インターネットのセキュリティについて考えると、自分の子どもが小学校に通いだしたらどこかの家の悪ガキからヘンな事を教わってきて (概してその悪ガキは実は自分の家の子どもだったりするかも知れないのだが)、いたずらにエロサイト見てたらシャレにならないし、親のクレジットカードの番号だけ知っていれば実際のクレジットカードがなくてもオンラインショッピングできてしまうので、子どもがたくさん買いこんで親に何百万も請求がくる・・・なんてことが起らないとは限らない。そういえばこの間インターネットで取引してて捕まっ
た詐欺師は小学生 (小学生って捕まるのか?) だった。

インターネットにアクセスするためには、現状はある程度 PC やインターネット自体の知識がないといけない。それはほとんど独学か、近くに詳しい人がいて対処しているのだと思う。
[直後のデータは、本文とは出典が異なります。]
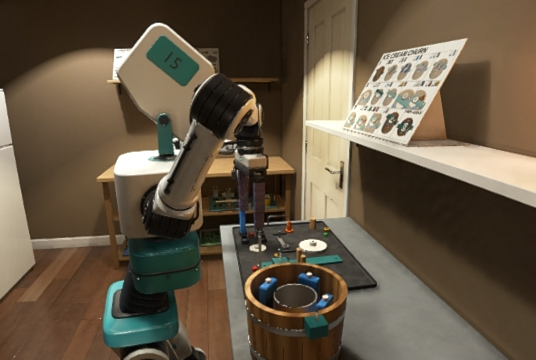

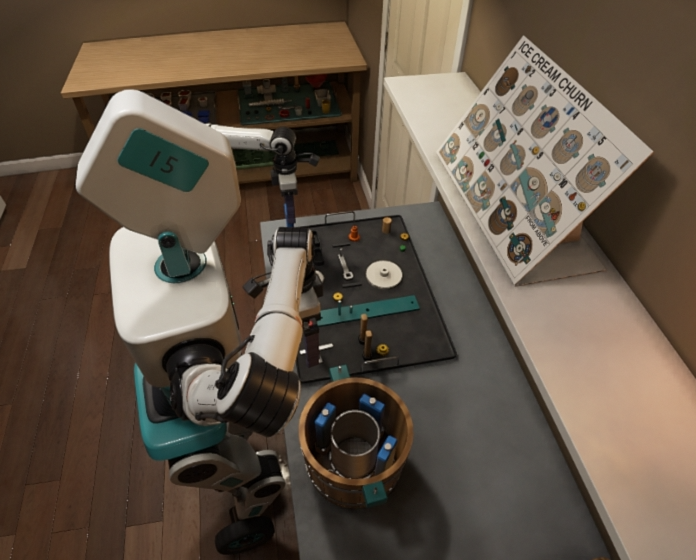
クルマが出現したとき、、、これは過去のことの想像になってしまうが、きっと運転免許も交通ルールもなかったに違いない (インドは車線や信号がないので、インド人の話によると日本の道路は超システマチックだそうだ)。そして普及にするに従って、交通ルールや免許などが整備されて来たはずだ。そして、初期のクルマは、エンジンかけるにしてもクルマの先端についているレバーを手でがちゃがちゃ回していたり、走っている最中に急にエンストして止まってしまうこともあったはずだ。おそらく、これだとクルマの中身に関する知識を持っていないと乗れなかったに違いない。

だが、今はどうだろう?

クルマの免許を取ってからボンネットをあけたことがない人も多いはずだ。というか、安定性 (エンジンなどの性能) は各段に向上したので、ボンネットを空ける必要がなくなったと言うのが正しいかもしれない。コンピュータも、このメタファに従えば、将来は OS の安定性が向上して、今頻繁に起っている、Windows が途中で固まって大事なデータが飛んだとか、そういうことが懐かしく思えるときが来るだろう。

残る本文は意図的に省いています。